Even Democrats further down in the polls are posting strong results. New Mexico Gov. Bill Richardson took in $6 million, Connecticut Sen. Chris Dodd raised approximately $4 million, and Sen. Joe Biden of Delaware raised $1 million to $2 million.

"Someone like Bill Richardson's ability to post $6 million in the first few months of the fundraising cycle is quite amazing," said CNN Political Editor Mark Preston. "He's from a small state, but it also shows that Bill Richardson still has a national fundraising network."

And there are a few surprises on the Republican side. Former Massachusetts Gov. Mitt Romney raised more than $20 million.

"I think that the quarter goes to Mitt Romney," Preston said.

What about the front-runner in the Republican polls, former New York City Mayor Rudy Giuliani? His $14 million take is not too shabby. And Sen. John McCain of Arizona took in $12.5 million. That sounds pretty healthy, but the McCain campaign says, ``We had hoped to do better.''

Altogether, Democrats raised more than $50 million in the first quarter. That's over twice as much as they raised four years ago.

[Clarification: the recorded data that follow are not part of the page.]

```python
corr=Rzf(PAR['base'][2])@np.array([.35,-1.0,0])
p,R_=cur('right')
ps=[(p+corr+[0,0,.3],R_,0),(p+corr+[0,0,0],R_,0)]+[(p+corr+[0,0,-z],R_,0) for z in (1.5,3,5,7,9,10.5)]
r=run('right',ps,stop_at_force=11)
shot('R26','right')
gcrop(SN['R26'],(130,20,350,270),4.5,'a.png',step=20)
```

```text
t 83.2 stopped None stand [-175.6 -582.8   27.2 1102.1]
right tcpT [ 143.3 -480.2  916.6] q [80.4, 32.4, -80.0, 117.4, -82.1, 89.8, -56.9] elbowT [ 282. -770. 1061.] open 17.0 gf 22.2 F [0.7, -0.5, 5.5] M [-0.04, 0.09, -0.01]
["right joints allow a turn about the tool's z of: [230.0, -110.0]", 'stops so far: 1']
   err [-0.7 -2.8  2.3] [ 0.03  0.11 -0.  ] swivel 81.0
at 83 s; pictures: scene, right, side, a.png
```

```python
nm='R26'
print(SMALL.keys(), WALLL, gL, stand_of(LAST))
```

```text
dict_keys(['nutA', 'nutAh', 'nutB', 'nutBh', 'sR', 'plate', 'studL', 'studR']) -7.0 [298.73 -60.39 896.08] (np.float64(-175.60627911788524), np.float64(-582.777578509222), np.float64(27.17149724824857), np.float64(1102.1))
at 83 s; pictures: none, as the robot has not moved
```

The Republican total is approaching $40 million. The last time Republicans had a competitive race -- eight years ago -- the total was just over $14 million at this point.

Why is so much money pouring into this campaign? With no incumbent president or vice president running, the race is wide open. Clinton acknowledged the need for alternative ways to fund campaigns, saying, "Eventually, I think we've got to look toward public financing."

But Clinton and most of the leading candidates in both parties have concluded that public financing will not be adequate this year. So they're raising money for both the primaries and the general election campaigns.

When all is said and done, we could be looking at the first billion-dollar election in the nation's history. All that big money does not come from a few fat-cat contributors. The most an individual can contribute to a candidate is $2,300 for the primaries and $2,300 for the general election. It looks like a lot of people are willing and able to do that.